Паровоз стоял и дышал. Он выпускал пар вниз, под колёса, и пар шёл по земле и растекался, и в свете фонарей был виден каждый клуб. Когда паровоз выпускал пар, ближние вздрагивали и подавались назад, а потом становились обратно.
Кричали в двух местах сразу. Один голос читал по бумаге фамилии, другой командовал по-военному, коротко, и понять можно было только второго.
Их долго держали в стороне. Потом сдвинули. Потом опять держали.
В толпе искали своих. Люди называли фамилии вслух, поворачиваясь то в одну сторону, то в другую, и голоса шли поверх голов — короткие, одинаковые, повторяющиеся: фамилия, потом имя, потом опять фамилия. Иногда кто-то отзывался, и тогда в этом месте начиналось движение, и люди проталкивались навстречу друг другу.
Чаще не отзывался никто.
Мать взяла Джиргалу на руки, хотя устала, — чтобы её было видно сверху.
Рядом мужчина спросил у конвойного, куда везут.
Конвойный не ответил. Он не ответил не грубо, а никак: посмотрел мимо и пошёл дальше вдоль состава.
Мужчина постоял, потом повернулся к своим.
— Скоро тронемся. Ничего страшного.
Отец стоял, перенеся вес на костыль, и лицо у него было серое. Мать держала Джиргалу за руку, а другой рукой — Очира за рукав, и Очир не вырывался.
Бадма опустил руку в карман.
Земля всё ещё была там.
Наконец громкий голос прочёл что-то и добавил в конце:
— Большой Ницан!
Так Ницан называли в бумагах.
Бадма слышал это название и раньше — оно попадалось в разговорах взрослых, когда разговор был про контору или про район, — но никогда не слышал, чтобы его кричали.
Люди задвигались. Их стали пропускать вперёд, по нескольку семей, и Басанг, оказавшийся рядом, опять начал считать, и на этот раз считал уже не людей, а вагоны.
* * *
Их подвели к составу.
Вагоны были не такие, как Бадма представлял себе поезда. Он видел поезда только издали и на картинке, и там были окна. Здесь окон не было.
Это были товарные вагоны, тёмно-красные, с широкой дверью посередине, и дверь отодвигалась вбок. Вверху, под самой крышей, с каждой стороны было по маленькому отверстию, забранному крест-накрест.
Возле их вагона стоял человек и повторял одно и то же слово, показывая рукой.
Бадма стоял рядом с матерью и смотрел на вагон снизу вверх. Пол вагона был выше его пояса.
Отец держался за костыль.
Мать прижимала Джиргалу к себе.
Очир стоял рядом.
Мерген стоял рядом.
Изнутри, оттуда, где было темно, шёл запах — тёплый, густой и совершенно домашний: так пахло в загоне у Горяевых, когда там ещё стояла скотина. Навоз, солома, шерсть.
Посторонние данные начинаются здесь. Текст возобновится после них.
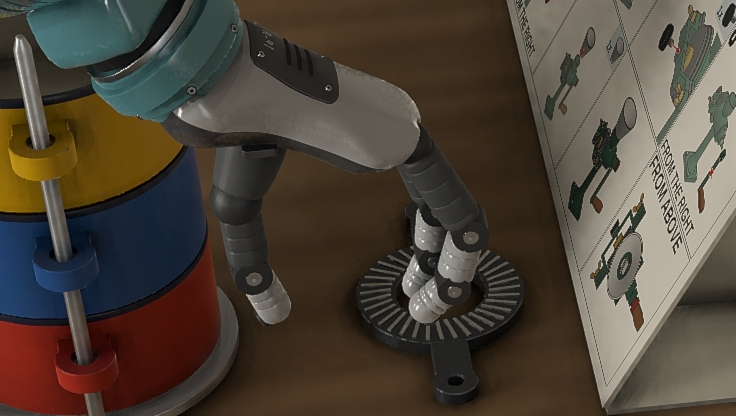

Здесь этот запах был неправильный. Он был единственным знакомым запахом на всей станции, и от этого делалось хуже, а не лучше.
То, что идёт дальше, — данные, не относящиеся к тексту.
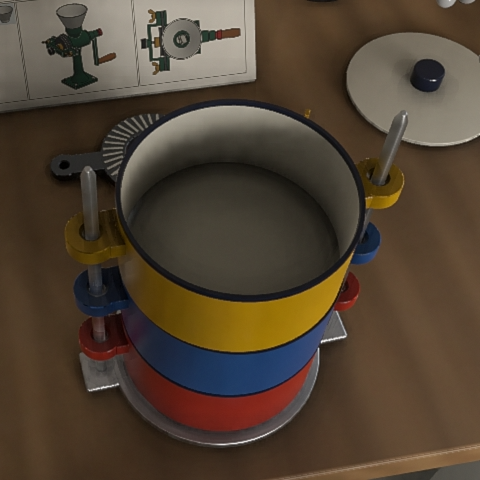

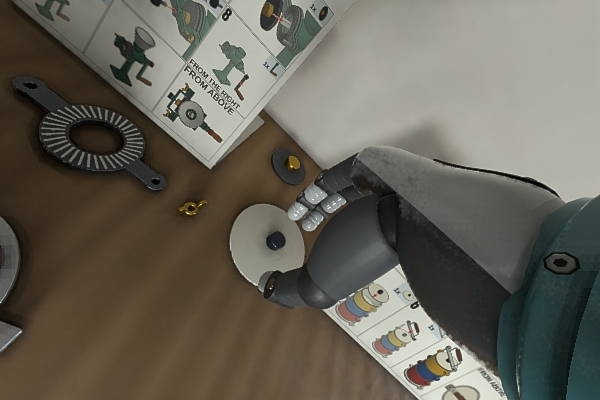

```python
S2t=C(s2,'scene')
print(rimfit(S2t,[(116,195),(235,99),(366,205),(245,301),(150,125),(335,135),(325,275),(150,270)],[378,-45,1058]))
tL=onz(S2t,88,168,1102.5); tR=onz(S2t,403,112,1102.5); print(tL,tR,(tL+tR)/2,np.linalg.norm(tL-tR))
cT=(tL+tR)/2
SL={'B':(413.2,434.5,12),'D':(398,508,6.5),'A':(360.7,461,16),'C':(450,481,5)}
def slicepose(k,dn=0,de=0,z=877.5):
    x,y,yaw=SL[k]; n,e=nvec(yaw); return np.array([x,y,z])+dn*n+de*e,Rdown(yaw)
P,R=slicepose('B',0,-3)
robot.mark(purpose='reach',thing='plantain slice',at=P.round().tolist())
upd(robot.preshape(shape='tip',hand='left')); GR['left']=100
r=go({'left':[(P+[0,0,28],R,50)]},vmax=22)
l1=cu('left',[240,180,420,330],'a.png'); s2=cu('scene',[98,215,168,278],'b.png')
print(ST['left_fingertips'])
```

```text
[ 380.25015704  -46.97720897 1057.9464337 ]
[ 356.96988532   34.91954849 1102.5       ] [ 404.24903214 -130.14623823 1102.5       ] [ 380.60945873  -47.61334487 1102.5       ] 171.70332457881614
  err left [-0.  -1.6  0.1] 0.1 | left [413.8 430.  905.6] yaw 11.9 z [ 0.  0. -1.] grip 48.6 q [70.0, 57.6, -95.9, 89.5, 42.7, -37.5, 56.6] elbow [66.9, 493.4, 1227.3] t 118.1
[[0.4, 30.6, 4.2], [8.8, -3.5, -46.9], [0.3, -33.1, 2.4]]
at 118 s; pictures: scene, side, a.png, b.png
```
Потом человек взялся за дверь.
И Бадма услышал скрип.
ГЛАВА 5. ПОЧЕРК
Лист пролежал на кухонном столе неделю.
Алдар приезжал, работал в комнате, выносил мешки, а лист лежал где положили, и он его не убирал и не перечитывал. Один раз накрыл газетой, чтобы не запылился, потом снял газету.
В следующую субботу он взял его к окну и посмотрел на просвет.
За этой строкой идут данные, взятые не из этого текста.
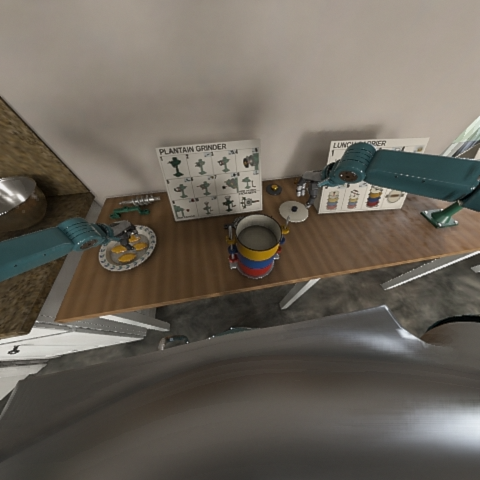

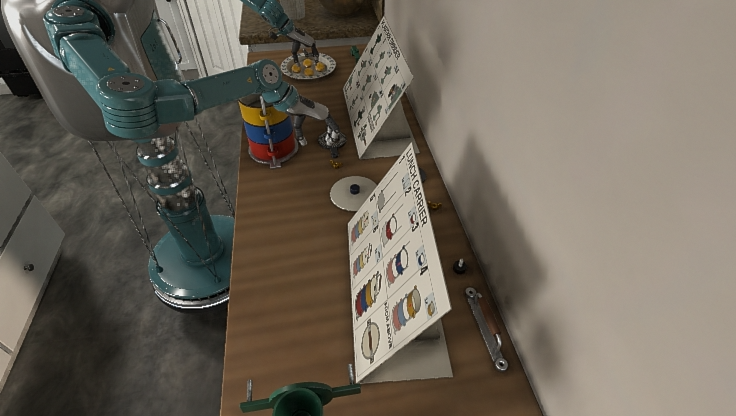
Бумага была не старая. Он ждал, что она окажется старой — под стать конвертам и справкам, — но она была обычная, послевоенная и даже позже, с той рыхлой белизной, какая бывает у дешёвых тетрадей шестидесятых и семидесятых. Линейка бледная, машинная. Волокно короткое.
Значит, это писали не тогда.
Он поймал себя на том, что определяет возраст бумаги так же, как определял бы возраст штукатурного слоя, — и что это единственный способ, которым он сейчас умеет к этому подойти.
Буквы были крупные и стояли отдельно.
Не печатные, но и не связные: каждая выведена сама по себе, с одинаковым сильным нажимом, будто человек всякий раз заново решал, как её начать. Наклон ровный. Строка держится. Так пишут не быстро.